Hypervisor‑Level Qilin Ransomware Containment for a Multinational Manufacturer from August to October 2025
A large, multi‑site manufacturing group in Asia woke up to a nightmare: key VMware ESXi hypervisors and the virtual machines they hosted were encrypted by a Qilin (Agenda) ransomware affiliate. Multiple business‑critical systems went down at once.
The organisation engaged Blackpanda’s digital forensics and incident response (DFIR) team (internal link: Incident Response / DFIR service page) to contain the incident, investigate what really happened, and give executives a clear, defensible understanding of their true data‑theft and business‑impact risk.
At a glance
- Industry: Manufacturing & distribution (multi‑site, global operations)
- Environment: VMware ESXi virtualisation, centralised backups, enterprise EDR, remote‑management tools
- Threat actor: Qilin (Agenda) ransomware affiliate
- Attack type: Double‑extortion ransomware, hypervisor‑level encryption, credential & backup targeting
- Blackpanda services: DFIR, threat‑intel analysis, containment support, recovery advisory, security roadmap
CHALLENGE
A hypervisor‑level ransomware attack with limited visibility
The ransomware operators didn’t just hit individual servers. They:
- Compromised VMware ESXi hypervisors and deployed ransomware at the virtualisation layer, rendering many virtual machines unbootable in a single move.

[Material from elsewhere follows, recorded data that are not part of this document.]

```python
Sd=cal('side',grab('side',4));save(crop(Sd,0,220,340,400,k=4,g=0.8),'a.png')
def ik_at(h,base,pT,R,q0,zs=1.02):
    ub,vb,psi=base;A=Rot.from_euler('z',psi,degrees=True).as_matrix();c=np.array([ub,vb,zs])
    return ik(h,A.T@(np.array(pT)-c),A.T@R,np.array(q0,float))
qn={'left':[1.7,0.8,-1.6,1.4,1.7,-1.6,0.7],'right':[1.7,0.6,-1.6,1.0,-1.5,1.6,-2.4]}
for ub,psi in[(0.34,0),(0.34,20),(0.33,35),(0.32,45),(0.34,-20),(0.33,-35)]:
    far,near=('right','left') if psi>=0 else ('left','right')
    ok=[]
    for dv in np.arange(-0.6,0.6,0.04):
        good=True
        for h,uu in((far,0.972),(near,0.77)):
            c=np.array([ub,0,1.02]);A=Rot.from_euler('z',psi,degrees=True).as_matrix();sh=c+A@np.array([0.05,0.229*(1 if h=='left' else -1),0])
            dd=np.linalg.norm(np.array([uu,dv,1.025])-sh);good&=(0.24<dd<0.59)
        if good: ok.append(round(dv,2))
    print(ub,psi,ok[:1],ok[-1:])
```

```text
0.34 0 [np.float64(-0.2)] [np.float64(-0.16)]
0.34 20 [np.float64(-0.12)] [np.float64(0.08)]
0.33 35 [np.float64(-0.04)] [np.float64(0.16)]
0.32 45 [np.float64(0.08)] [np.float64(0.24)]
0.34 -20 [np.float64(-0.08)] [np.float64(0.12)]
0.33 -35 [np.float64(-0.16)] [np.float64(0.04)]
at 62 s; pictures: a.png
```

- Knocked out multiple business‑critical applications at once, creating a multi‑system outage across regions.
- Cut off EDR visibility for many systems when those VMs stopped reporting telemetry after encryption.
The business needed to bring systems back online quickly, but much of the usual forensic evidence was now encrypted, offline or missing.
From a commercial perspective this was a multi‑site outage; from a forensic perspective, it was like having half the cameras go dark right before the robbery.
Advanced tradecraft using familiar tools
The affiliate relied heavily on “living‑off‑the‑land” techniques that blend into normal IT activity:
- Remote administration tools such as PsExec and WMIC, used with highly privileged accounts to execute commands across file servers, database servers and hypervisors.
- Silent installation of remote‑management software (ScreenConnect, commercial RMM agents) for persistence and hands‑on control.
- Obfuscated PowerShell targeting backup platforms to discover, decrypt and reuse stored credentials in backup databases.
- A suspected Bring‑Your‑Own‑Vulnerable‑Driver (BYOVD) approach to tamper with endpoint security at the kernel level and disrupt protections.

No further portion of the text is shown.